If the thread is locked cause of this, use search function.

Update (by Amir Hossein). The best way to search for two keywords in AoPS is to input
[code]+"first keyword" +"second keyword"[/code]
so that any post containing both strings "first word" and "second form".


c) Good problem statement:
Some recent really bad post was:
[quote]$lim_{n\to 1}^{+\infty}\frac{1}{n}-lnn$[/quote]
It contains no question and no answer.
If you do this, too, you are on the best way to get your thread deleted. Write everything clearly, define where your variables come from (and define the "natural" numbers if used). Additionally read your post at least twice before submitting. After you sent it, read it again and use the Edit-Button if necessary to correct errors.


For answers to already existing threads:


d) Of any interest and with content:
Don't post things that are more trivial than completely obvious. For example, if the question is to solve $x^{3}+y^{3}=z^{3}$, do not answer with "$x=y=z=0$ is a solution" only.
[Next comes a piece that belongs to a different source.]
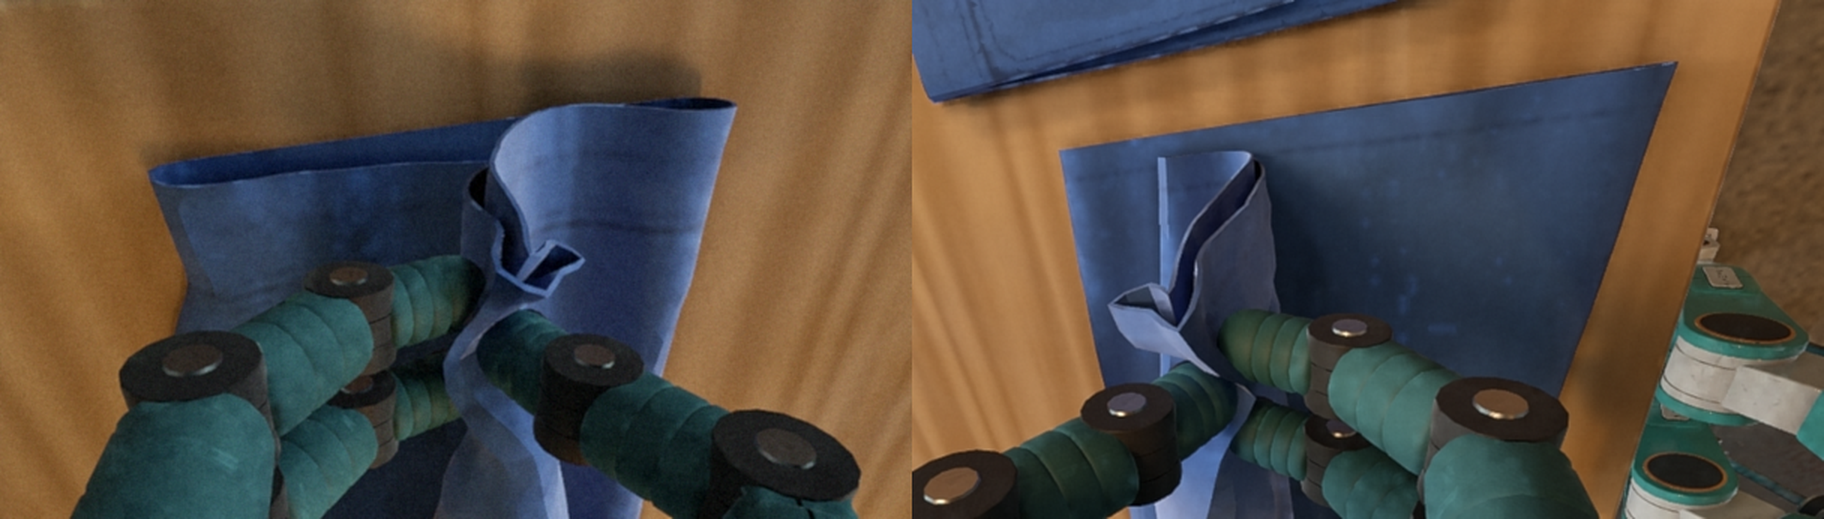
Either you post any kind of proof or at least something unexpected (like "$x=1337, y=481, z=42$ is the smallest solution). Someone that does not see that $x=y=z=0$ is a solution of the above without your post is completely wrong here, this is an IMO-level forum.
Similar, posting "I have solved this problem" but not posting anything else is not welcome; it even looks that you just want to show off what a genius you are.

e) Well written and checked answers:
Like c) for new threads, check your solutions at least twice for mistakes. And after sending, read it again and use the Edit-Button if necessary to correct errors.



To repeat it: ALWAYS USE YOUR COMMON SENSE IF POSTING!


Everything definitely out of range of common sense will be locked or deleted (exept for new users having less than about 42 posts, they are newbies and need/get some time to learn).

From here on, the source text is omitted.